Matt Yglesias points out that most Americans don’t resent trial lawyers nearly as much as Republicans seem to think they do:

There are a lot more potential product liability plaintiffs than potential defendants — we all buy stuff, and relatively few of us own companies that make stuff. What’s more, if ordinary people really hated plaintiff’s attorneys, it’s hard to see how it would be possible to ever win these big jury awards that the “tort reform” crowd hates so much.

Indeed. And he channels Ruy Teixeira’s numbers to prove it. They’re encouraging. Not that long ago I was watching the old, bad movie The Devil’s Advocate whose premise is pretty much summed up in its plot, and whose end essentially argues that the devil’s scheme is to fill the world with lawyers so that sinners can get off easy. Personally, if I were devil, I’d follow Shakespeare’s advice and kill all the lawyers – all the better to remove all checks and balances and screw the masses, be it the profiled and wrongly accused or the victims of corporate malfeseance and crimminal wrongdoing the right loves to hate. Are there nasty lawyers out there? Of course. There are also a hell of a lot of nasty congressmen.

Among the papers I wrote before finishing sophomore year a couple weeks ago was one tracing the development and dominance of culturalist views of poverty in American discourse and policy on poverty, bringing together quotes from Republican and Democratic think tanks popularizing the ideas, from Presidents Clinton and Bush endorsing them, and from welfare recipients attesting to the devastating impact of the policies they wrought. I talked about the intuitive appeal of a culturalist perspective – of the idea that the poor are suffering from a culture of poverty and not from material deprivation and economic displacement – as an alternative for the middle- and upper-classes to recognition of responsibility for the conditions of the poor and the potential for themselves to become poor in the future, not through moral failing but through economic crisis. No quote in that paper, however, could sum up the seductive appeal and utter dishonesty of the culturalist view as well as this one delivered yesterday by the Secretary of Housing and Urban Development, Alphonso Jackson:

Being poor is a state of mind, not a condition.

Perhaps I can be among the first to call for Secretary Jackson’s resignation.

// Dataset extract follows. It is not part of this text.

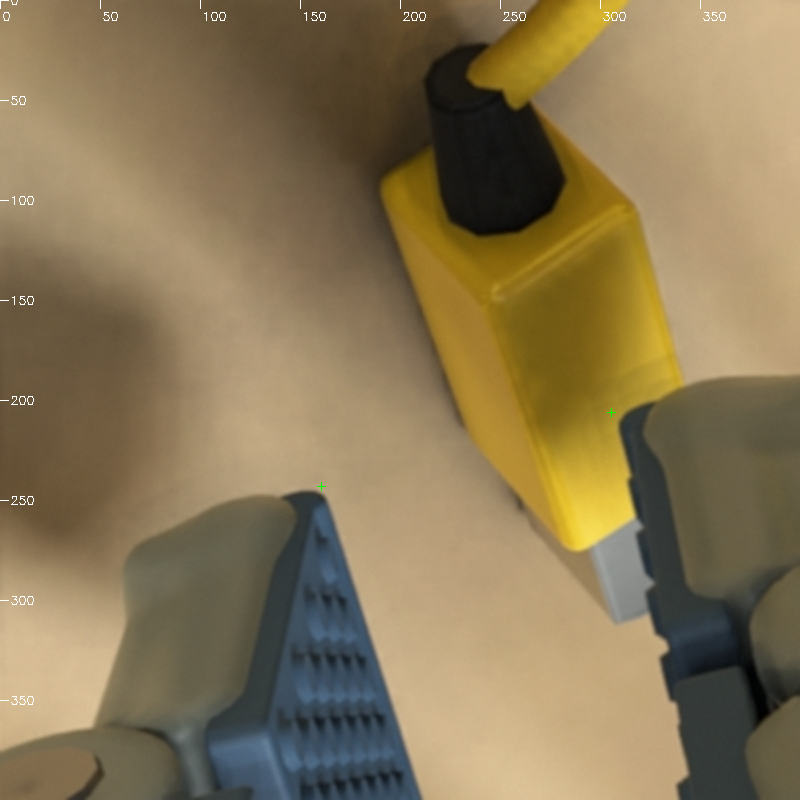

Now I acknowledge that unlike some, I don’t know from (weird Hebrew-ish construction, I know…) music other than a very narrow selection of it, and I pretty sure I know less about Blender Magazine. But apparently, in a verifiable Blender Blunder, these people have named “Sound of Silence” by the prophetic Paul Simon, as the 42nd worst song of all time. Now I do know that there are many, many more than 42 songs out there, many of them written by non-prophetic writers, and thus feel comfortable declaring Blender Magazine to know nothing about music (or, for that matter, prophecy). Maybe Brian and I can start a bi-partisan campaign to shame them into submission.

Urban Outfitters reached a new low recently with its “Voting is for Old People” T-Shirt, a subversively pro-establishment, pro-disenfranchisement whose impact would be, unsurprisingly, to leave Urban Outfitters’ wealthy Republican CEO that much better off. And it’s ugly, too.

Now the Bus Project is offering an alternativ: Vote, F*cker.